从DNA到蛋白质的基因表达的调控机制，对生物体的生理、病理过程都具有重要的意义。在哺乳动物中，人们一直认为分子钟的转录翻译反馈是调控近日节律经典的机制。而存在于一些最简单的原核生物近日节律系统中的非转录翻译调控机制，直到最近有被报道证实其也存在于人类的红细胞中。我们就红细胞的节律是否能够受到光暗循环的导引进行了前期实验，结果初步发现红细胞能够接受光信号，这就提示非转录翻译调控系统与转录翻译反馈环路之间具有联系，并且能够相互影响。本研究将在此基础上进一步研究在无转录翻译调控情况下辅酶I、辅酶II的节律性以及其对氧化还原系统的作用，同时研究联系转录翻译调控系统与非转录翻译调控系统的授时因子和相互作用的通路。以期探明非转录翻译调控系统与红细胞氧化还原节律系统、转录翻译反馈环路之间的相互作用机制；并最终阐明生物节律的非转录翻译调控系统在哺乳动物存在的意义。

The regulation mechanism of gene expression from DNA to protein is of great significance to physiological and pathological processes of the organisms. It is widely accepted that the classic regulation mechanism in mammals on the molecular clock is the transcription and translation feedback loop. Until recently, it has been reported confirmed that the non-transcription and translation regulation mechanism, which exist in the circadian rhythm system of some most simplest prokaryotes, exists in human erythrocytes. We did preliminary experiment to explore whether the circadian rhythm in erythrocytes could be entrained by the light-dark cycle, and our results found the red blood cell was able to accept the optical signals, suggesting that there is a link between the non-transcription and translation system and the transcription and translation feedback loop, in which they could interact each other. In this study, we are planning to study the rhythmicity of Coenzyme I and coenzyme II, and their roles in the redox system, we are also going to investigate the zeitgeber between the transcription and translation feedback loop and the non-transcription and translation system, and their pathways to interact. This research is designed to reveal the mechanisms on the interaction between non-transcription and translation system and circadian rhythmicity of redox system or transcription and translation feedback loop, and eventually to clarify the significance of the existence of non-transcription and translation system in mammals.
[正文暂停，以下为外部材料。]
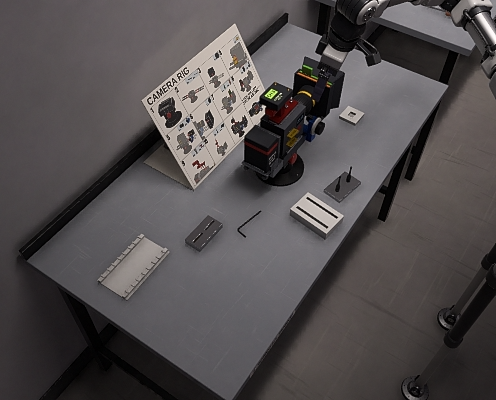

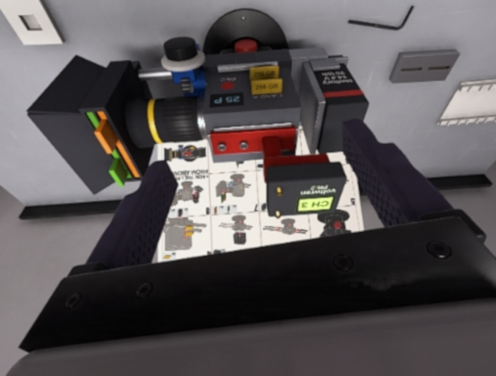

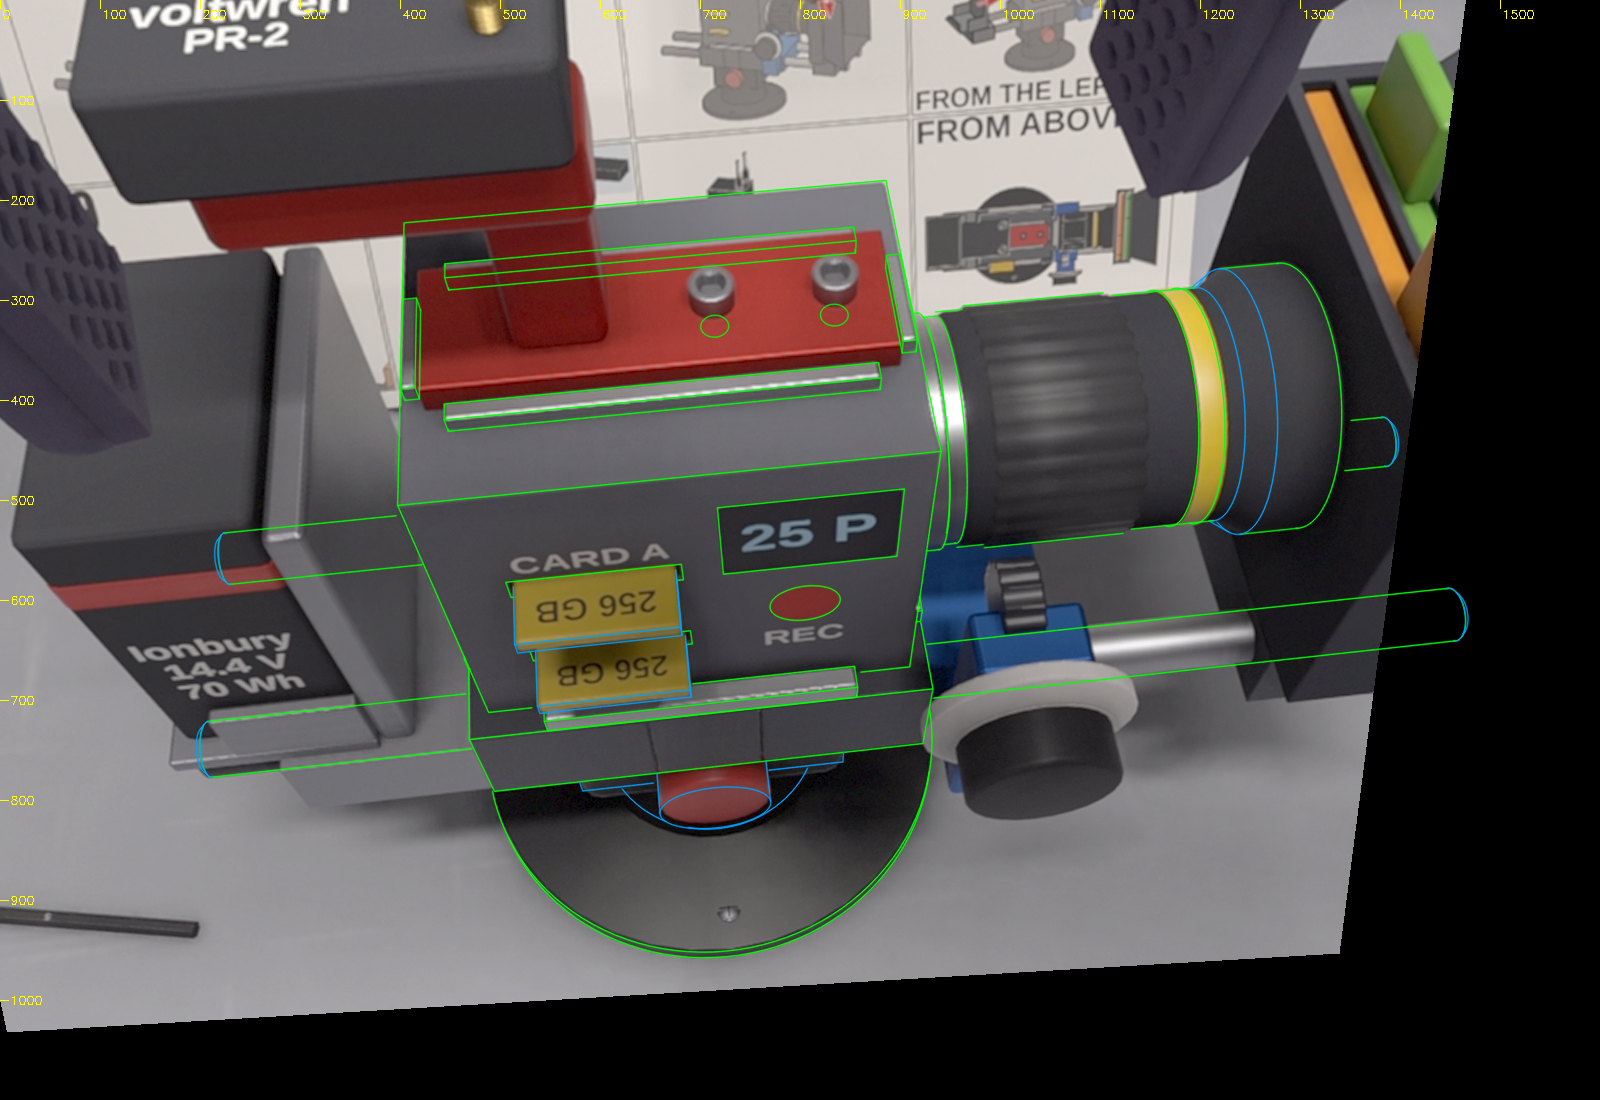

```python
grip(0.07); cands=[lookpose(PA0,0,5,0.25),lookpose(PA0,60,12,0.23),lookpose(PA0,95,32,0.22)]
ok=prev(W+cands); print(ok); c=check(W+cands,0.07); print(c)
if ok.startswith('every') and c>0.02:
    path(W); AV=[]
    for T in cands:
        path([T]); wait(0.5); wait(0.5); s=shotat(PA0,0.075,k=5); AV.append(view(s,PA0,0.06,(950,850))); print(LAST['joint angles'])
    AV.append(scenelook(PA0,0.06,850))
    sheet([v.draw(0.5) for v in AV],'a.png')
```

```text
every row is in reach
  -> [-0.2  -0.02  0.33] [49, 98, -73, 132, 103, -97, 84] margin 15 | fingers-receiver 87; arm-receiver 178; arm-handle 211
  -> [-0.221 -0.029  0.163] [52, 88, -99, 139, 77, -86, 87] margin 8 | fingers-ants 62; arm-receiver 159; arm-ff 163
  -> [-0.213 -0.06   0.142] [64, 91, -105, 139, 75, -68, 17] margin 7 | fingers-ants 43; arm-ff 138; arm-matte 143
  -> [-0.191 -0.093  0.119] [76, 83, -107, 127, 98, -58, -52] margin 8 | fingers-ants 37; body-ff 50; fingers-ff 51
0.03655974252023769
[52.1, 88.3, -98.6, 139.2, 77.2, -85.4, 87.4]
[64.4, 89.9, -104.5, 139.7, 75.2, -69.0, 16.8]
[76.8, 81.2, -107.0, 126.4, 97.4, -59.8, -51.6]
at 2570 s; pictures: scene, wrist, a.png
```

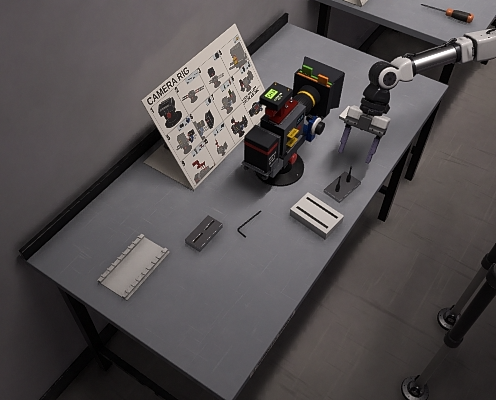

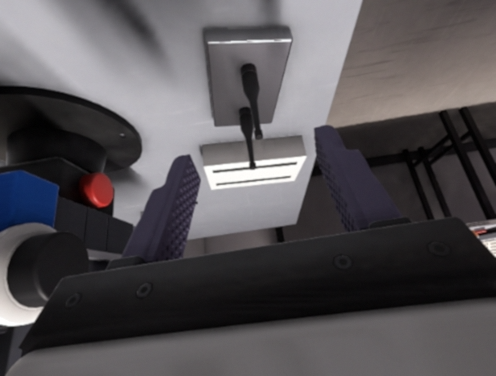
为了研究红细胞中近日节律系统的非转录调控机制，本项目主要从无转录翻译调控情况下辅酶I和辅酶II 的节律性、辅酶I和辅酶II 对氧化还原系统的作用、以及其中授时因子的作用进行了研究，发现小鼠红细胞中辅酶I和辅酶II具有自发的节律性，其参与了非转录调控对PRX2的调节，并得到了一批与非转录调控相关的蛋白，我们还在研究中发现长期的睡眠不足和游戏使精神处于兴奋状态对节律系统非转录调控具有明显的影响，但非转录调控的进行似乎与信号通路的关系不大，反而是与授时因子的结构、以及能量代谢有关。这为我们对非转录调控的研究提供了一条新的思路。